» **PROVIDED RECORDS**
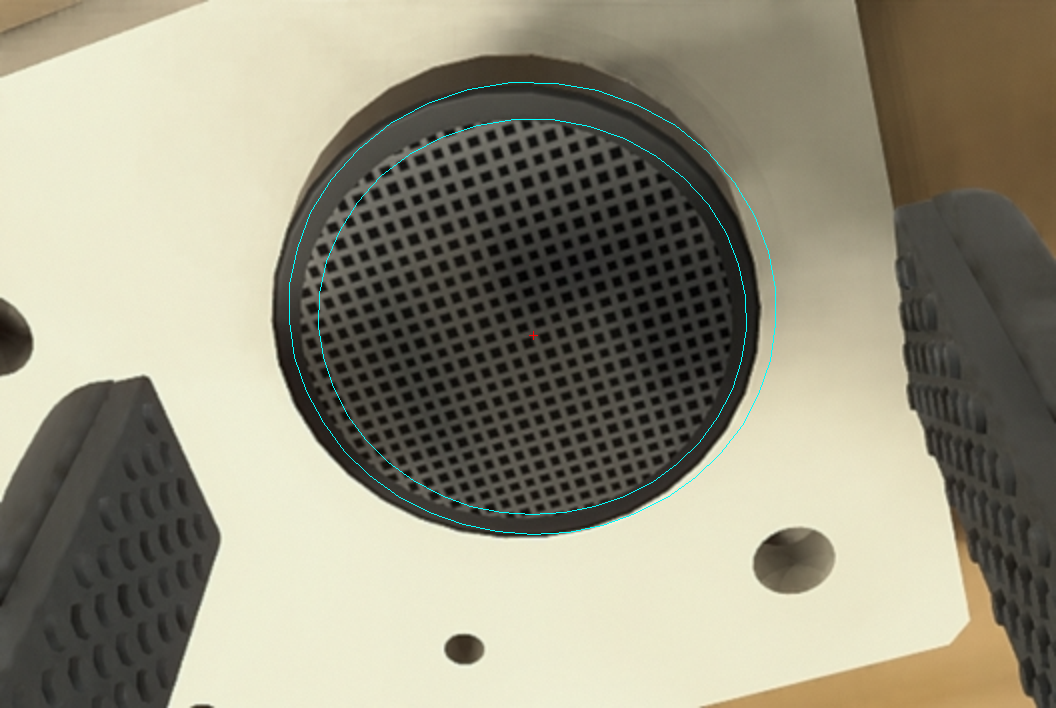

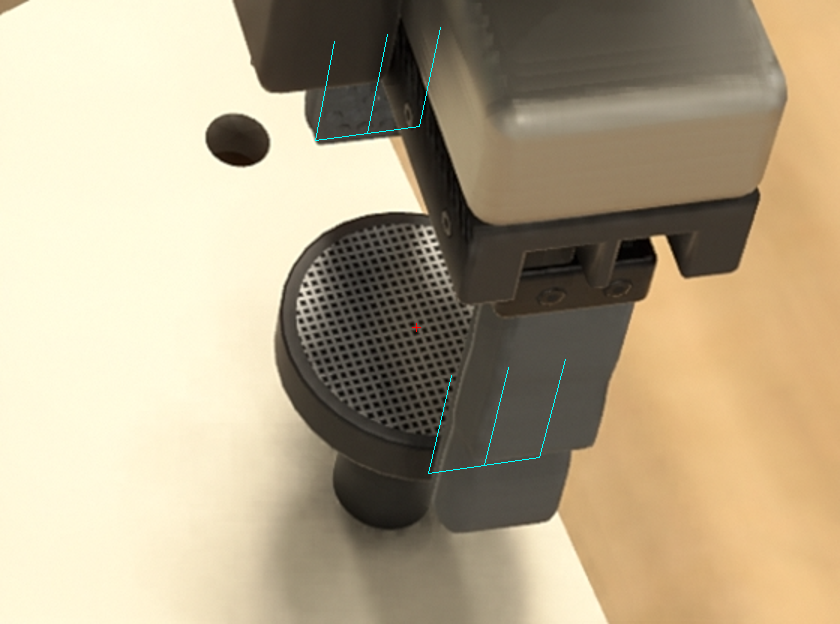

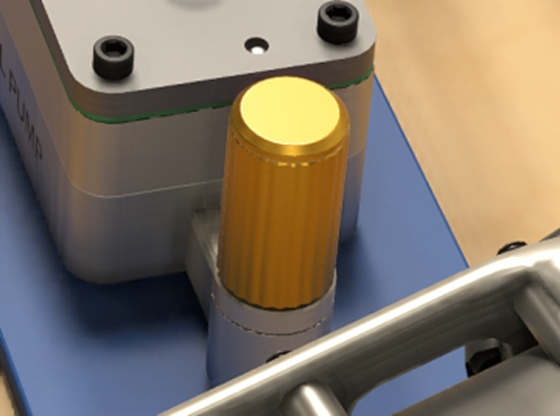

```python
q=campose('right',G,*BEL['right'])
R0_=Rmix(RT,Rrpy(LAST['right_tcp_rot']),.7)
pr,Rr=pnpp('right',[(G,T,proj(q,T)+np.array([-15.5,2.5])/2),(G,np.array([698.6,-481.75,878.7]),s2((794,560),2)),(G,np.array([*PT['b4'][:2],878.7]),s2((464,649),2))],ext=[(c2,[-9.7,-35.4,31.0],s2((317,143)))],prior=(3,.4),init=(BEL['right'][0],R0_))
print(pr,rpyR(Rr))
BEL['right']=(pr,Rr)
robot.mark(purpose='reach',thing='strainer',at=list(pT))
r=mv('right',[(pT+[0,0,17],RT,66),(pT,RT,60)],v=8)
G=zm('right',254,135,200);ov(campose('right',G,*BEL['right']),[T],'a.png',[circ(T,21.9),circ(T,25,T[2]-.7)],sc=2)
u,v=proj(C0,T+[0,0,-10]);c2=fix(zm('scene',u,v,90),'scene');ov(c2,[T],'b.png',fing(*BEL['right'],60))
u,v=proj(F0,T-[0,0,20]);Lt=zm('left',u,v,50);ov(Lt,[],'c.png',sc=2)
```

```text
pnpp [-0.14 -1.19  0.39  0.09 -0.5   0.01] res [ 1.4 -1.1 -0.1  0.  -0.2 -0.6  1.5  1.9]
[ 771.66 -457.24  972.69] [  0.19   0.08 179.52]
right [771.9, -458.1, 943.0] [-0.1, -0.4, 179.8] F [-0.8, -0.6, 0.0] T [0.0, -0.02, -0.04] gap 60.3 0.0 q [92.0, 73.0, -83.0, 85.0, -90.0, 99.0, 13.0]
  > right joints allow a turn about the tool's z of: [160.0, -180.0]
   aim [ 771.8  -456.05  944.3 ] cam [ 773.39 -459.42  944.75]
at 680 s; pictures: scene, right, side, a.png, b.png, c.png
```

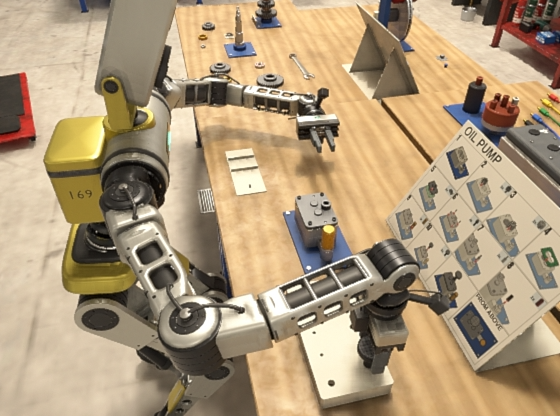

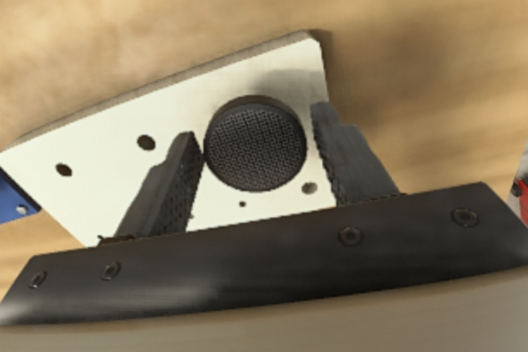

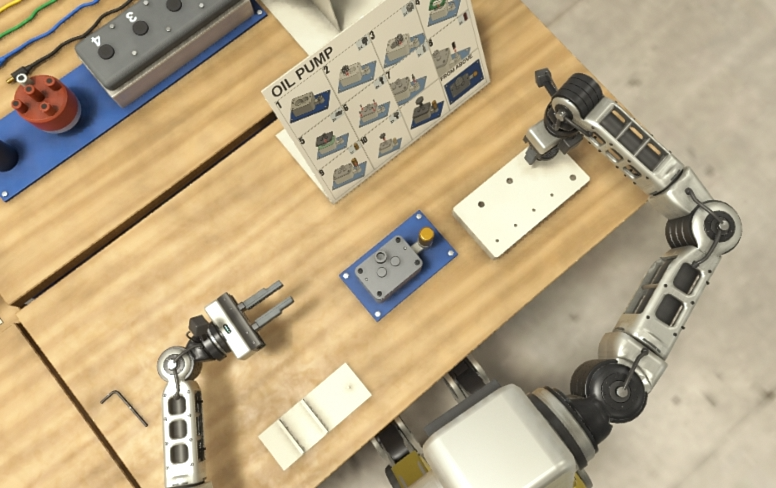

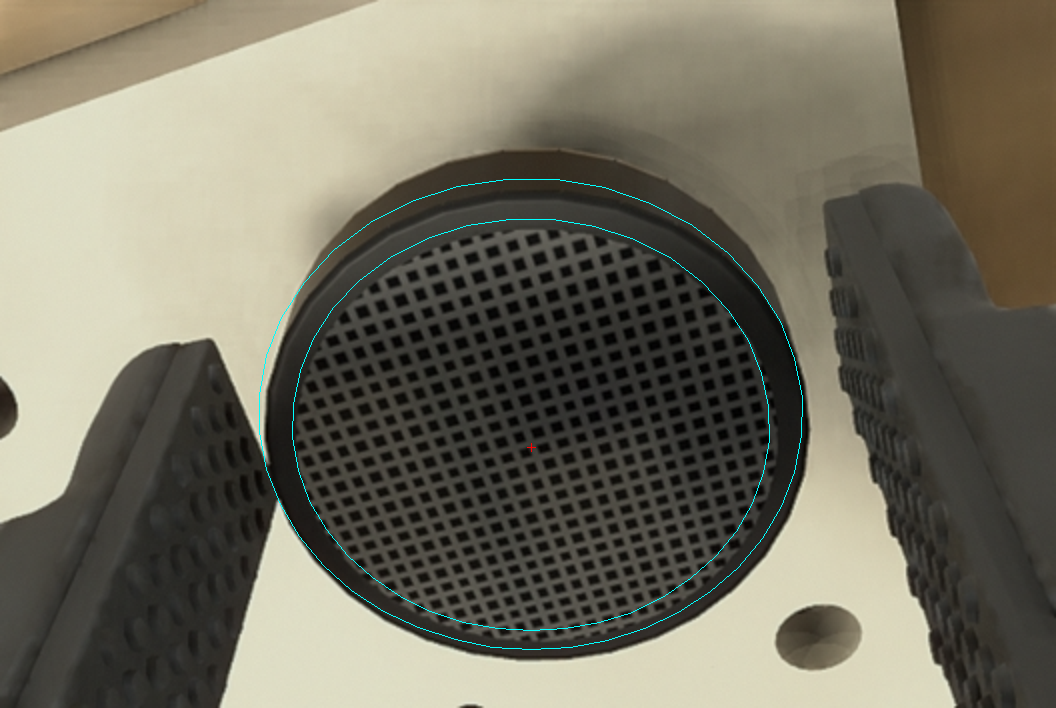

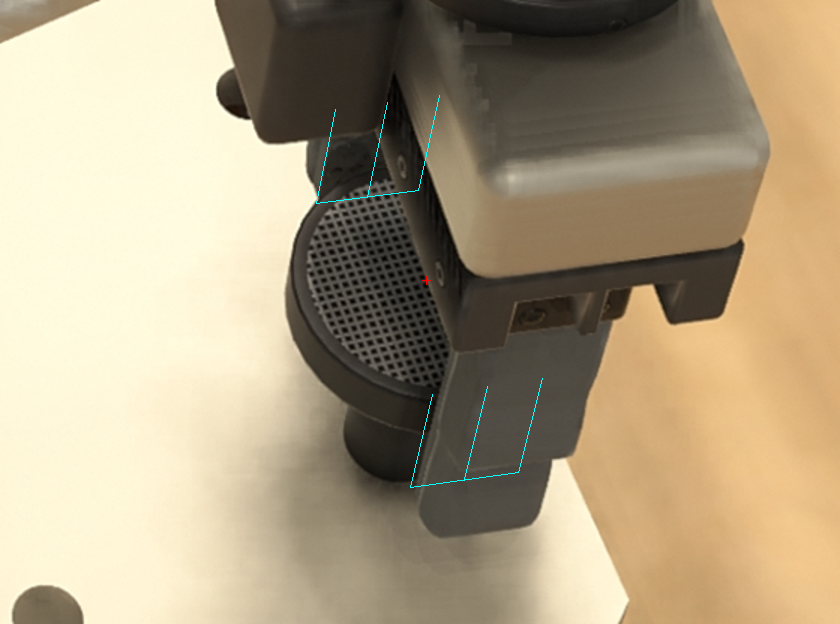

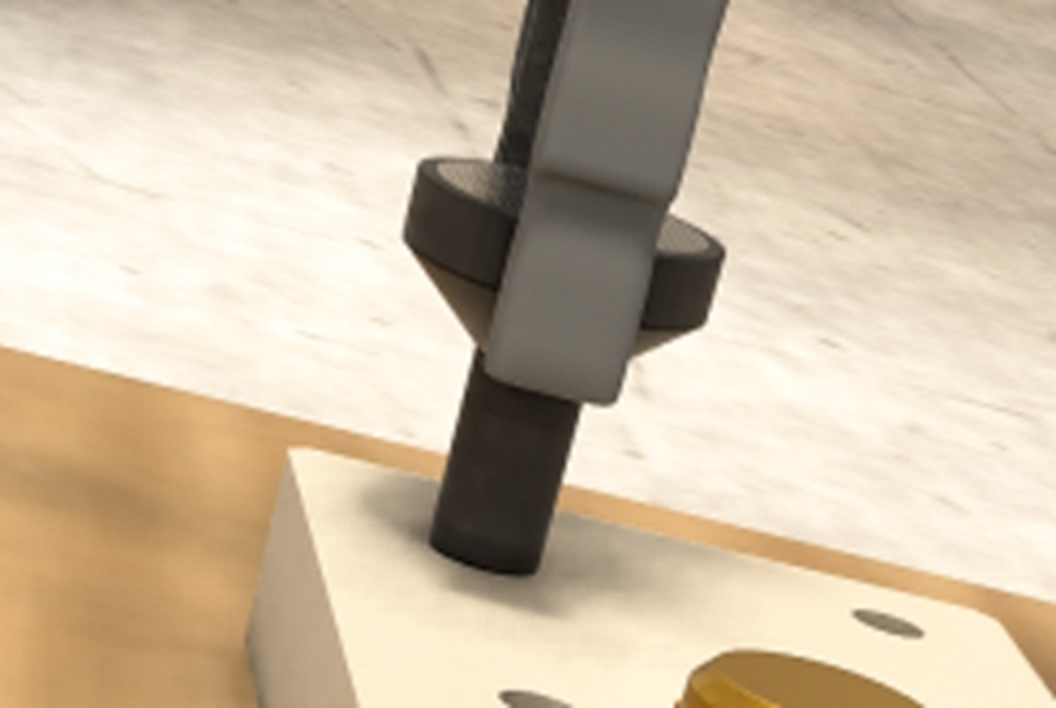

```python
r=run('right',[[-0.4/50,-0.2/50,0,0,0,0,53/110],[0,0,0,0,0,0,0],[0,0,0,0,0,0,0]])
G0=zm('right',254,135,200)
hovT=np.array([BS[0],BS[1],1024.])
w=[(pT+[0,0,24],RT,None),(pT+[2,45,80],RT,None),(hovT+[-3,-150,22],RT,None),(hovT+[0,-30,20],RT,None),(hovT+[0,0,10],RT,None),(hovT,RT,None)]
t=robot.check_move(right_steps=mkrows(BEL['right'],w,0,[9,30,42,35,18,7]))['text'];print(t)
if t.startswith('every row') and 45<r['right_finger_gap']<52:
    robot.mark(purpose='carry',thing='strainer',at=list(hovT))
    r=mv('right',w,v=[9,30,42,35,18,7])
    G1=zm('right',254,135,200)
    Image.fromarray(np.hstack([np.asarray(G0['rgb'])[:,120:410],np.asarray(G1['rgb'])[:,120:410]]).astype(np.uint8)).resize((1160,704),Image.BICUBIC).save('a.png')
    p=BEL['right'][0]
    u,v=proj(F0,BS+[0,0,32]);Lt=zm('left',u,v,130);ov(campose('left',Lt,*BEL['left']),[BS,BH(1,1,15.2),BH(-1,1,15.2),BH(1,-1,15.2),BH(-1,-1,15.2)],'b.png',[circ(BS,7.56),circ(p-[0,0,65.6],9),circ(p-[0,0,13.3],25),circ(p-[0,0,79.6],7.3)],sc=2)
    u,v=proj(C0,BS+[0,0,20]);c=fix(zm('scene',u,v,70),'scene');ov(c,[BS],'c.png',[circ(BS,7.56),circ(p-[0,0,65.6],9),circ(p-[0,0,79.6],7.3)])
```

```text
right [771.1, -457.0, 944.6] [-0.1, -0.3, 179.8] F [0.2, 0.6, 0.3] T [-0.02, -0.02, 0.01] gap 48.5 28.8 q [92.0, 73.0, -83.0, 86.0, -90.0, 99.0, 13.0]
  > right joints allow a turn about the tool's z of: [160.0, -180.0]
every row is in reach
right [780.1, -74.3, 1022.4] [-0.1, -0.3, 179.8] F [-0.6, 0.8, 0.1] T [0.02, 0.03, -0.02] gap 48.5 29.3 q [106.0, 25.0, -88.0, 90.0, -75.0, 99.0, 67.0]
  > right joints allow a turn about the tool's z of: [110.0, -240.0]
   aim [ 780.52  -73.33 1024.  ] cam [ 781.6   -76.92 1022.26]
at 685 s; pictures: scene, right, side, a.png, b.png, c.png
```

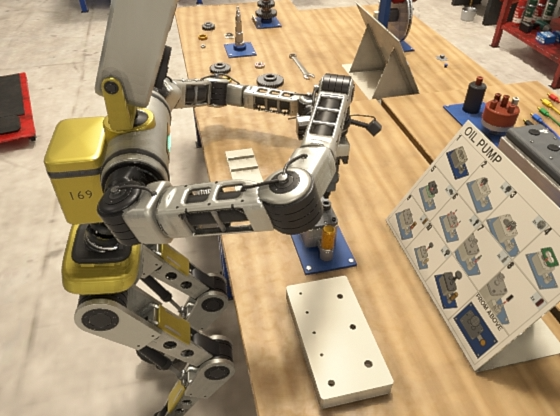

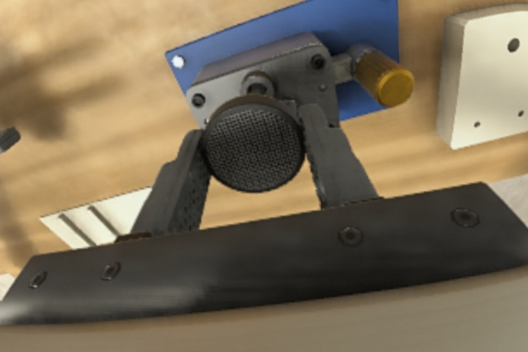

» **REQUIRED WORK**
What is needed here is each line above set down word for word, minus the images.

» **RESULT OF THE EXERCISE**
```python
q=campose('right',G,*BEL['right'])
R0_=Rmix(RT,Rrpy(LAST['right_tcp_rot']),.7)
pr,Rr=pnpp('right',[(G,T,proj(q,T)+np.array([-15.5,2.5])/2),(G,np.array([698.6,-481.75,878.7]),s2((794,560),2)),(G,np.array([*PT['b4'][:2],878.7]),s2((464,649),2))],ext=[(c2,[-9.7,-35.4,31.0],s2((317,143)))],prior=(3,.4),init=(BEL['right'][0],R0_))
print(pr,rpyR(Rr))
BEL['right']=(pr,Rr)
robot.mark(purpose='reach',thing='strainer',at=list(pT))
r=mv('right',[(pT+[0,0,17],RT,66),(pT,RT,60)],v=8)
G=zm('right',254,135,200);ov(campose('right',G,*BEL['right']),[T],'a.png',[circ(T,21.9),circ(T,25,T[2]-.7)],sc=2)
u,v=proj(C0,T+[0,0,-10]);c2=fix(zm('scene',u,v,90),'scene');ov(c2,[T],'b.png',fing(*BEL['right'],60))
u,v=proj(F0,T-[0,0,20]);Lt=zm('left',u,v,50);ov(Lt,[],'c.png',sc=2)
```

```text
pnpp [-0.14 -1.19  0.39  0.09 -0.5   0.01] res [ 1.4 -1.1 -0.1  0.  -0.2 -0.6  1.5  1.9]
[ 771.66 -457.24  972.69] [  0.19   0.08 179.52]
right [771.9, -458.1, 943.0] [-0.1, -0.4, 179.8] F [-0.8, -0.6, 0.0] T [0.0, -0.02, -0.04] gap 60.3 0.0 q [92.0, 73.0, -83.0, 85.0, -90.0, 99.0, 13.0]
  > right joints allow a turn about the tool's z of: [160.0, -180.0]
   aim [ 771.8  -456.05  944.3 ] cam [ 773.39 -459.42  944.75]
at 680 s; pictures: scene, right, side, a.png, b.png, c.png
```







```python
r=run('right',[[-0.4/50,-0.2/50,0,0,0,0,53/110],[0,0,0,0,0,0,0],[0,0,0,0,0,0,0]])
G0=zm('right',254,135,200)
hovT=np.array([BS[0],BS[1],1024.])
w=[(pT+[0,0,24],RT,None),(pT+[2,45,80],RT,None),(hovT+[-3,-150,22],RT,None),(hovT+[0,-30,20],RT,None),(hovT+[0,0,10],RT,None),(hovT,RT,None)]
t=robot.check_move(right_steps=mkrows(BEL['right'],w,0,[9,30,42,35,18,7]))['text'];print(t)
if t.startswith('every row') and 45<r['right_finger_gap']<52:
    robot.mark(purpose='carry',thing='strainer',at=list(hovT))
    r=mv('right',w,v=[9,30,42,35,18,7])
    G1=zm('right',254,135,200)
    Image.fromarray(np.hstack([np.asarray(G0['rgb'])[:,120:410],np.asarray(G1['rgb'])[:,120:410]]).astype(np.uint8)).resize((1160,704),Image.BICUBIC).save('a.png')
    p=BEL['right'][0]
    u,v=proj(F0,BS+[0,0,32]);Lt=zm('left',u,v,130);ov(campose('left',Lt,*BEL['left']),[BS,BH(1,1,15.2),BH(-1,1,15.2),BH(1,-1,15.2),BH(-1,-1,15.2)],'b.png',[circ(BS,7.56),circ(p-[0,0,65.6],9),circ(p-[0,0,13.3],25),circ(p-[0,0,79.6],7.3)],sc=2)
    u,v=proj(C0,BS+[0,0,20]);c=fix(zm('scene',u,v,70),'scene');ov(c,[BS],'c.png',[circ(BS,7.56),circ(p-[0,0,65.6],9),circ(p-[0,0,79.6],7.3)])
```

```text
right [771.1, -457.0, 944.6] [-0.1, -0.3, 179.8] F [0.2, 0.6, 0.3] T [-0.02, -0.02, 0.01] gap 48.5 28.8 q [92.0, 73.0, -83.0, 86.0, -90.0, 99.0, 13.0]
  > right joints allow a turn about the tool's z of: [160.0, -180.0]
every row is in reach
right [780.1, -74.3, 1022.4] [-0.1, -0.3, 179.8] F [-0.6, 0.8, 0.1] T [0.02, 0.03, -0.02] gap 48.5 29.3 q [106.0, 25.0, -88.0, 90.0, -75.0, 99.0, 67.0]
  > right joints allow a turn about the tool's z of: [110.0, -240.0]
   aim [ 780.52  -73.33 1024.  ] cam [ 781.6   -76.92 1022.26]
at 685 s; pictures: scene, right, side, a.png, b.png, c.png
```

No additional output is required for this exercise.